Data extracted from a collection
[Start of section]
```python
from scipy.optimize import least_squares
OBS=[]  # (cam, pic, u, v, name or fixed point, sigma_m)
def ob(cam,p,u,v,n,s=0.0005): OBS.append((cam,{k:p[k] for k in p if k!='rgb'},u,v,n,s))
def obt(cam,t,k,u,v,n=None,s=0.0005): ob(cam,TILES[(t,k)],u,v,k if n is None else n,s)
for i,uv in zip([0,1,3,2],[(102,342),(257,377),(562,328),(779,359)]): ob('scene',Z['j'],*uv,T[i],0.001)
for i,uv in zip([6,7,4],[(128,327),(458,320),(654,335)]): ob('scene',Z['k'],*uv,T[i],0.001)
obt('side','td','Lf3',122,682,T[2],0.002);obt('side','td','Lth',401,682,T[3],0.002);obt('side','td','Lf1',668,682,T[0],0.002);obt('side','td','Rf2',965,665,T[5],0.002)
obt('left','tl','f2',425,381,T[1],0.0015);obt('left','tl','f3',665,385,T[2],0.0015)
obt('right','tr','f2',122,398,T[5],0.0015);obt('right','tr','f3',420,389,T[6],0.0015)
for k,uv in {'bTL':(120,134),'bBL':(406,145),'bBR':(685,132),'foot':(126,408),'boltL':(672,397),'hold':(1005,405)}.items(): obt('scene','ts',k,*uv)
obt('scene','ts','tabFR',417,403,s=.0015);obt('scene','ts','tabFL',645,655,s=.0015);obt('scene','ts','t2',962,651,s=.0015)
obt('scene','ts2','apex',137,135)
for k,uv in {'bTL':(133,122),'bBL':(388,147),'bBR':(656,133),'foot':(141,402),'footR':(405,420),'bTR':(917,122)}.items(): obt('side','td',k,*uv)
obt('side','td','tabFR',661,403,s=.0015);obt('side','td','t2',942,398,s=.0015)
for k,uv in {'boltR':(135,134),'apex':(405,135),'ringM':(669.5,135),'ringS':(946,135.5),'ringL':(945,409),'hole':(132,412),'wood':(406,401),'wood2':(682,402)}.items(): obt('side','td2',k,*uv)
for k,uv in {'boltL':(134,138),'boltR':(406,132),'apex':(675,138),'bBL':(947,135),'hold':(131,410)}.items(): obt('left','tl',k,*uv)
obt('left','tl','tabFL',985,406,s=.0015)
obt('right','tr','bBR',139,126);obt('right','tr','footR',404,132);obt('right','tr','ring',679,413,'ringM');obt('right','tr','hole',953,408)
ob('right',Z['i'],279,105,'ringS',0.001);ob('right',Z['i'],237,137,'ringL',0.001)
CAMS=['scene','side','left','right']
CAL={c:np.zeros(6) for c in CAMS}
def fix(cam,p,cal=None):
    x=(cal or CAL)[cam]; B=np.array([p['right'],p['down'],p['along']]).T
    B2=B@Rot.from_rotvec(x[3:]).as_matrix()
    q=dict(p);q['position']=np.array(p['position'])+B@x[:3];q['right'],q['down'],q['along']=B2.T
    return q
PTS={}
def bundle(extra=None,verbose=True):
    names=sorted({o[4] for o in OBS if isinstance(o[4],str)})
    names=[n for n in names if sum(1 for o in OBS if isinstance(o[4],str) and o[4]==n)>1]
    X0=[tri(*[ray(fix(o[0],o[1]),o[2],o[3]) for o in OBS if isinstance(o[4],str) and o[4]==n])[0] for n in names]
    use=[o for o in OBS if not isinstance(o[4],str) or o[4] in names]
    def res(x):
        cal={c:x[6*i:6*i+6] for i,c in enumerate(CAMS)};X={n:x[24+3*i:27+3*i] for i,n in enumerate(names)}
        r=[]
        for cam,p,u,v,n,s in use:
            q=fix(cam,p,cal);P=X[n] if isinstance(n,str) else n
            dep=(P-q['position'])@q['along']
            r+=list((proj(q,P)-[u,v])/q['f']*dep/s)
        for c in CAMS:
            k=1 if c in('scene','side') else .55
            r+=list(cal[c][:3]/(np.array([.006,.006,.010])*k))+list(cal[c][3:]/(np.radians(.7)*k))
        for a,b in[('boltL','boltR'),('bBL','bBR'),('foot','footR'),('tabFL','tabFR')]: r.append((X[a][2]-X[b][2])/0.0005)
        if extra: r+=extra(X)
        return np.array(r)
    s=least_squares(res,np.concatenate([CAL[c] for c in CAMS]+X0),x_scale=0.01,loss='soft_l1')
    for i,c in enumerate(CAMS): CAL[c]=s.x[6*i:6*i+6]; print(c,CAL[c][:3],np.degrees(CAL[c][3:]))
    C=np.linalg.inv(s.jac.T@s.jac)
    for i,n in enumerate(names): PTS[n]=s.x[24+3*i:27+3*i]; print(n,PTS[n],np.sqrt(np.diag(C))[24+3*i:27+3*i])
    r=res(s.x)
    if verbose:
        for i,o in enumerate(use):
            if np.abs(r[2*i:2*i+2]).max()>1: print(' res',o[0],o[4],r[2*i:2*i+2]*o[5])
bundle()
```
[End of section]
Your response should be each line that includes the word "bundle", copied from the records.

def bundle(extra=None,verbose=True):
bundle()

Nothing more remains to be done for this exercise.